Najłatwiej tą szklanką wody zastąpić ALKOHOL. Możemy też próbować oszukać nasz organizm pijąc np. tonik z cytryną bez dżinu, rozcieńczony sok z lodem
lub inny napój według uznania. Smakuje prawie tak samo jak z alkoholem, ale nie pobudza apetytu.
Zasada "ZAMIAST" równie świetnie się sprawdza w przygotowywaniu posiłków. Każdy z nas ma swoje potrawy mniej i bardziej ulubione i wcale nie musi to się zgadzać z gustami innych domowników. Zwróćcie uwagę, że zazwyczaj tego czego nie lubimy zjadamy dużo mniej, a tym co lubimy zwykle się objadamy.
Kiedyś starsza pani powiedziała mi, że nigdy nie schudnę jedząc twarożki,bo za bardzo je lubię. Powinnam natomiast jeść zupy,bo od 2-3 łyżek raczej nie utyję. Wniosek: Z A M I A S T tego co lubisz gotuj raczej to, za czym nie przepadasz.
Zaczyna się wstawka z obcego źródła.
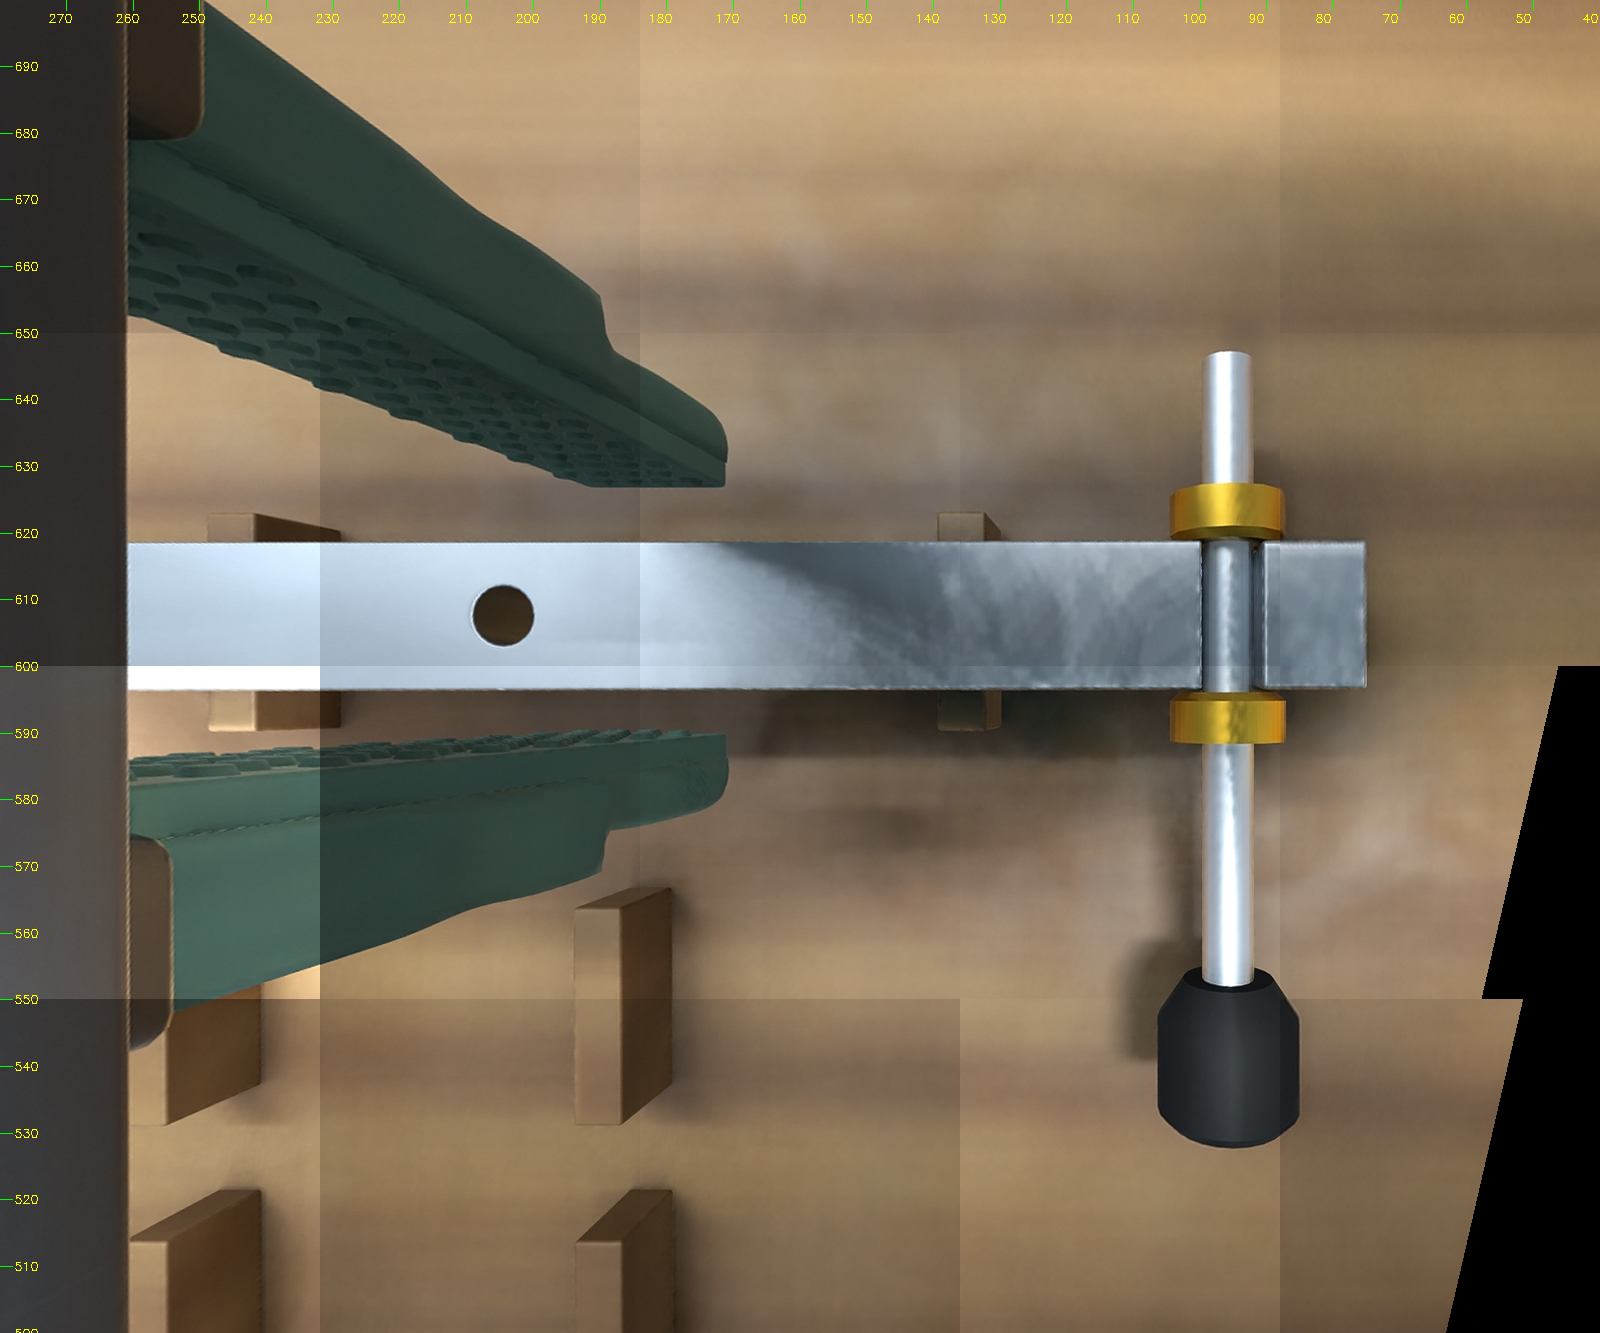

Pisząc te artykuły nie odnosiłam się dotychczas do kaloryczności, bo wszystkim odchudzającym się jest to rzecz doskonale znana. Warto jednak zauważyć, że np. 100 g ziemniaków ma 70 kcal, a 100 g ryżu-100kcal. Teoretycznie ryż ma więcej, ale czy najesz się 10 dag ziemniaków? Chyba nie, a ryżu przeciętnie zjesz tylko 5-6dag. Może więc ZAMIAST tradycyjnych ziemniaków częściej gotować ryż.
Zasadę "ZAMIAST" warto odnieść i do innych produktów jak np: zamiast mięs pieczonych- raczej duszone lub gotowane, zamiast tłustych wędlin-twarożki itp. Jednak to co postanowimy zależy tylko od nas samych.